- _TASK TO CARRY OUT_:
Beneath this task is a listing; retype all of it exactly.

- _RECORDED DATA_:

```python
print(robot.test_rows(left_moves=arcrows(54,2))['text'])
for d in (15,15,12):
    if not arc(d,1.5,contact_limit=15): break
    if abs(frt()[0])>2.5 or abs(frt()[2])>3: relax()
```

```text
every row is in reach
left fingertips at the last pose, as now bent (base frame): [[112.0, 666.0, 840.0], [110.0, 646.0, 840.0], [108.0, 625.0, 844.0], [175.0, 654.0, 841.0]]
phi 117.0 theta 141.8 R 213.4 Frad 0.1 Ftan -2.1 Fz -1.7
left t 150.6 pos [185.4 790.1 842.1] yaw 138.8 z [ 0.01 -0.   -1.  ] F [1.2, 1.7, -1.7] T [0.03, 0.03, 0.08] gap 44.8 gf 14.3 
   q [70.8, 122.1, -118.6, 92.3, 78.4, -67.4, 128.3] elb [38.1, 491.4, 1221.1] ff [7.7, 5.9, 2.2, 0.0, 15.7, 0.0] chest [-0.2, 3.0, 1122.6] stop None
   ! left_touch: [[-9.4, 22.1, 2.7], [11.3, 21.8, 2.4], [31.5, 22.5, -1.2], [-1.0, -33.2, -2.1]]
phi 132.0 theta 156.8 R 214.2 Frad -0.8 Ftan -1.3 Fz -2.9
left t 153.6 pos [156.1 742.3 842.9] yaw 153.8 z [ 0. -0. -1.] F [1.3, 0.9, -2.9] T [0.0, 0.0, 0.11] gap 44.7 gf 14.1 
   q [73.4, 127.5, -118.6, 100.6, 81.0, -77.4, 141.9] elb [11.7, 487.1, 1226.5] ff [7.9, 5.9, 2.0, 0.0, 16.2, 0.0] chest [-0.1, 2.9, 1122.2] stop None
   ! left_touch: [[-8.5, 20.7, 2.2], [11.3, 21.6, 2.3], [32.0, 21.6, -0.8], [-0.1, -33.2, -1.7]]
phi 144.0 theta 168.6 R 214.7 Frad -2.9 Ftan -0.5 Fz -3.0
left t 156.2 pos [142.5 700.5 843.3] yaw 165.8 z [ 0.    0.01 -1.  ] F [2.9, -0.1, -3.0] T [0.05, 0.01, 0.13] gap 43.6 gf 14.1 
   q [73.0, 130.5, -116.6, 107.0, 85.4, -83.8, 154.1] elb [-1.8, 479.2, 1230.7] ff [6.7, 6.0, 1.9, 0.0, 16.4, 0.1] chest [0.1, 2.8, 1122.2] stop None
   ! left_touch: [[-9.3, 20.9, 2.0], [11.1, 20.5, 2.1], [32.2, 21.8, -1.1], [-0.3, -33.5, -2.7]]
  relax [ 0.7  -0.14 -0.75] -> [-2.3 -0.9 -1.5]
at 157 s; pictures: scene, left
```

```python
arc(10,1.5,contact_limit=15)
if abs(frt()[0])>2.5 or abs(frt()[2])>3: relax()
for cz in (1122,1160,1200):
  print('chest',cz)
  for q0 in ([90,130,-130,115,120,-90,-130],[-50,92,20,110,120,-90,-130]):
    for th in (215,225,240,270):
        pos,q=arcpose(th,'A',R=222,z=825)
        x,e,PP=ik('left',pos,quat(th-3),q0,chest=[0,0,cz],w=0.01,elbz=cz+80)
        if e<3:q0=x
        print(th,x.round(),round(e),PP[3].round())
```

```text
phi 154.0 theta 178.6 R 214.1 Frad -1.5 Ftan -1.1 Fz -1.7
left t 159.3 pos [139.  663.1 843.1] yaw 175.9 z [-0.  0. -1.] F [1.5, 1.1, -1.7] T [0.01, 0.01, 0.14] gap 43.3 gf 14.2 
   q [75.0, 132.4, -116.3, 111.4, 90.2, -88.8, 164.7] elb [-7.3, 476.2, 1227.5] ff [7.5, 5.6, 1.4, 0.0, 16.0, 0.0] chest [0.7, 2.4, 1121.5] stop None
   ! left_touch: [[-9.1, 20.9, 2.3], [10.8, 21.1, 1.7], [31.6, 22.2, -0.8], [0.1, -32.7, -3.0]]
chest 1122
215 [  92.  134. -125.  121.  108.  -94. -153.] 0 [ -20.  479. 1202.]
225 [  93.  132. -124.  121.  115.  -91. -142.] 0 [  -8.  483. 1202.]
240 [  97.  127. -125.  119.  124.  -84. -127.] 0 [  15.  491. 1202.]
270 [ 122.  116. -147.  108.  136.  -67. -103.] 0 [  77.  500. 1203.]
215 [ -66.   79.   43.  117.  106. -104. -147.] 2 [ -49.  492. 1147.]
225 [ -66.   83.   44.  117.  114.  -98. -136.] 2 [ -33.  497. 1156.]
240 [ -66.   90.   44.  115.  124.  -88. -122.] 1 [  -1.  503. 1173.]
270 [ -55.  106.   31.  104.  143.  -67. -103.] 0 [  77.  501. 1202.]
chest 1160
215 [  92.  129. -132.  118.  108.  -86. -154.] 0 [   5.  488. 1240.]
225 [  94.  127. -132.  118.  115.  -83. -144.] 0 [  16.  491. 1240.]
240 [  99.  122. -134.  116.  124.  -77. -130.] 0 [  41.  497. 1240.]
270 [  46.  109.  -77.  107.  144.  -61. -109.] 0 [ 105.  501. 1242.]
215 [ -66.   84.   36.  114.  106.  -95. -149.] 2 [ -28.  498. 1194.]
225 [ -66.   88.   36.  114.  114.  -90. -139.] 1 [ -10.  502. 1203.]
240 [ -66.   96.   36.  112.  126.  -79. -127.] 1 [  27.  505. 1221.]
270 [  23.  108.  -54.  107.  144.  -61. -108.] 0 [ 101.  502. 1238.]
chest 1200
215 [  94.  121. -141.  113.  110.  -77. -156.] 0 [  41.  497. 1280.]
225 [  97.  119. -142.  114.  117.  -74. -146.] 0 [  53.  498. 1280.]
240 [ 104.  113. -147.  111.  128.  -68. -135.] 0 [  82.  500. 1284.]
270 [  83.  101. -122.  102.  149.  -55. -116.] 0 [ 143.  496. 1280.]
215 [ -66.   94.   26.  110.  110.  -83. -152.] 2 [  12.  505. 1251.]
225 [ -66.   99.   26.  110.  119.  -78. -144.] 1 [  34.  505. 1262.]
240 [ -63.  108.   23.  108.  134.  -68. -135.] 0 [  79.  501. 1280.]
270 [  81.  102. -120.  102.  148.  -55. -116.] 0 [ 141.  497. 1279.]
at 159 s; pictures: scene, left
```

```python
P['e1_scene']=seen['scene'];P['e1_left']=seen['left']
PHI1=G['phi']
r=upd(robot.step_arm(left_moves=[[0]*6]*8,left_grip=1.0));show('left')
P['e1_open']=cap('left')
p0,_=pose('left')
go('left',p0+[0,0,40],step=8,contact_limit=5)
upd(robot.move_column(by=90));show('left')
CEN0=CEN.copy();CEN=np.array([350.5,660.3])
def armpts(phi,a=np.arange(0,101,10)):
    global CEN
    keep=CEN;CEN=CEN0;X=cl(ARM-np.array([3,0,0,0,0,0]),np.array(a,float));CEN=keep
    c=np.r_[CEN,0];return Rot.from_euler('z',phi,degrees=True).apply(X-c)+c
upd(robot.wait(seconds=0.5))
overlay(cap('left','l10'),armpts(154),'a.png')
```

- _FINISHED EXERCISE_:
```python
print(robot.test_rows(left_moves=arcrows(54,2))['text'])
for d in (15,15,12):
    if not arc(d,1.5,contact_limit=15): break
    if abs(frt()[0])>2.5 or abs(frt()[2])>3: relax()
```

```text
every row is in reach
left fingertips at the last pose, as now bent (base frame): [[112.0, 666.0, 840.0], [110.0, 646.0, 840.0], [108.0, 625.0, 844.0], [175.0, 654.0, 841.0]]
phi 117.0 theta 141.8 R 213.4 Frad 0.1 Ftan -2.1 Fz -1.7
left t 150.6 pos [185.4 790.1 842.1] yaw 138.8 z [ 0.01 -0.   -1.  ] F [1.2, 1.7, -1.7] T [0.03, 0.03, 0.08] gap 44.8 gf 14.3 
   q [70.8, 122.1, -118.6, 92.3, 78.4, -67.4, 128.3] elb [38.1, 491.4, 1221.1] ff [7.7, 5.9, 2.2, 0.0, 15.7, 0.0] chest [-0.2, 3.0, 1122.6] stop None
   ! left_touch: [[-9.4, 22.1, 2.7], [11.3, 21.8, 2.4], [31.5, 22.5, -1.2], [-1.0, -33.2, -2.1]]
phi 132.0 theta 156.8 R 214.2 Frad -0.8 Ftan -1.3 Fz -2.9
left t 153.6 pos [156.1 742.3 842.9] yaw 153.8 z [ 0. -0. -1.] F [1.3, 0.9, -2.9] T [0.0, 0.0, 0.11] gap 44.7 gf 14.1 
   q [73.4, 127.5, -118.6, 100.6, 81.0, -77.4, 141.9] elb [11.7, 487.1, 1226.5] ff [7.9, 5.9, 2.0, 0.0, 16.2, 0.0] chest [-0.1, 2.9, 1122.2] stop None
   ! left_touch: [[-8.5, 20.7, 2.2], [11.3, 21.6, 2.3], [32.0, 21.6, -0.8], [-0.1, -33.2, -1.7]]
phi 144.0 theta 168.6 R 214.7 Frad -2.9 Ftan -0.5 Fz -3.0
left t 156.2 pos [142.5 700.5 843.3] yaw 165.8 z [ 0.    0.01 -1.  ] F [2.9, -0.1, -3.0] T [0.05, 0.01, 0.13] gap 43.6 gf 14.1 
   q [73.0, 130.5, -116.6, 107.0, 85.4, -83.8, 154.1] elb [-1.8, 479.2, 1230.7] ff [6.7, 6.0, 1.9, 0.0, 16.4, 0.1] chest [0.1, 2.8, 1122.2] stop None
   ! left_touch: [[-9.3, 20.9, 2.0], [11.1, 20.5, 2.1], [32.2, 21.8, -1.1], [-0.3, -33.5, -2.7]]
  relax [ 0.7  -0.14 -0.75] -> [-2.3 -0.9 -1.5]
at 157 s; pictures: scene, left
```

```python
arc(10,1.5,contact_limit=15)
if abs(frt()[0])>2.5 or abs(frt()[2])>3: relax()
for cz in (1122,1160,1200):
  print('chest',cz)
  for q0 in ([90,130,-130,115,120,-90,-130],[-50,92,20,110,120,-90,-130]):
    for th in (215,225,240,270):
        pos,q=arcpose(th,'A',R=222,z=825)
        x,e,PP=ik('left',pos,quat(th-3),q0,chest=[0,0,cz],w=0.01,elbz=cz+80)
        if e<3:q0=x
        print(th,x.round(),round(e),PP[3].round())
```

```text
phi 154.0 theta 178.6 R 214.1 Frad -1.5 Ftan -1.1 Fz -1.7
left t 159.3 pos [139.  663.1 843.1] yaw 175.9 z [-0.  0. -1.] F [1.5, 1.1, -1.7] T [0.01, 0.01, 0.14] gap 43.3 gf 14.2 
   q [75.0, 132.4, -116.3, 111.4, 90.2, -88.8, 164.7] elb [-7.3, 476.2, 1227.5] ff [7.5, 5.6, 1.4, 0.0, 16.0, 0.0] chest [0.7, 2.4, 1121.5] stop None
   ! left_touch: [[-9.1, 20.9, 2.3], [10.8, 21.1, 1.7], [31.6, 22.2, -0.8], [0.1, -32.7, -3.0]]
chest 1122
215 [  92.  134. -125.  121.  108.  -94. -153.] 0 [ -20.  479. 1202.]
225 [  93.  132. -124.  121.  115.  -91. -142.] 0 [  -8.  483. 1202.]
240 [  97.  127. -125.  119.  124.  -84. -127.] 0 [  15.  491. 1202.]
270 [ 122.  116. -147.  108.  136.  -67. -103.] 0 [  77.  500. 1203.]
215 [ -66.   79.   43.  117.  106. -104. -147.] 2 [ -49.  492. 1147.]
225 [ -66.   83.   44.  117.  114.  -98. -136.] 2 [ -33.  497. 1156.]
240 [ -66.   90.   44.  115.  124.  -88. -122.] 1 [  -1.  503. 1173.]
270 [ -55.  106.   31.  104.  143.  -67. -103.] 0 [  77.  501. 1202.]
chest 1160
215 [  92.  129. -132.  118.  108.  -86. -154.] 0 [   5.  488. 1240.]
225 [  94.  127. -132.  118.  115.  -83. -144.] 0 [  16.  491. 1240.]
240 [  99.  122. -134.  116.  124.  -77. -130.] 0 [  41.  497. 1240.]
270 [  46.  109.  -77.  107.  144.  -61. -109.] 0 [ 105.  501. 1242.]
215 [ -66.   84.   36.  114.  106.  -95. -149.] 2 [ -28.  498. 1194.]
225 [ -66.   88.   36.  114.  114.  -90. -139.] 1 [ -10.  502. 1203.]
240 [ -66.   96.   36.  112.  126.  -79. -127.] 1 [  27.  505. 1221.]
270 [  23.  108.  -54.  107.  144.  -61. -108.] 0 [ 101.  502. 1238.]
chest 1200
215 [  94.  121. -141.  113.  110.  -77. -156.] 0 [  41.  497. 1280.]
225 [  97.  119. -142.  114.  117.  -74. -146.] 0 [  53.  498. 1280.]
240 [ 104.  113. -147.  111.  128.  -68. -135.] 0 [  82.  500. 1284.]
270 [  83.  101. -122.  102.  149.  -55. -116.] 0 [ 143.  496. 1280.]
215 [ -66.   94.   26.  110.  110.  -83. -152.] 2 [  12.  505. 1251.]
225 [ -66.   99.   26.  110.  119.  -78. -144.] 1 [  34.  505. 1262.]
240 [ -63.  108.   23.  108.  134.  -68. -135.] 0 [  79.  501. 1280.]
270 [  81.  102. -120.  102.  148.  -55. -116.] 0 [ 141.  497. 1279.]
at 159 s; pictures: scene, left
```

```python
P['e1_scene']=seen['scene'];P['e1_left']=seen['left']
PHI1=G['phi']
r=upd(robot.step_arm(left_moves=[[0]*6]*8,left_grip=1.0));show('left')
P['e1_open']=cap('left')
p0,_=pose('left')
go('left',p0+[0,0,40],step=8,contact_limit=5)
upd(robot.move_column(by=90));show('left')
CEN0=CEN.copy();CEN=np.array([350.5,660.3])
def armpts(phi,a=np.arange(0,101,10)):
    global CEN
    keep=CEN;CEN=CEN0;X=cl(ARM-np.array([3,0,0,0,0,0]),np.array(a,float));CEN=keep
    c=np.r_[CEN,0];return Rot.from_euler('z',phi,degrees=True).apply(X-c)+c
upd(robot.wait(seconds=0.5))
overlay(cap('left','l10'),armpts(154),'a.png')
```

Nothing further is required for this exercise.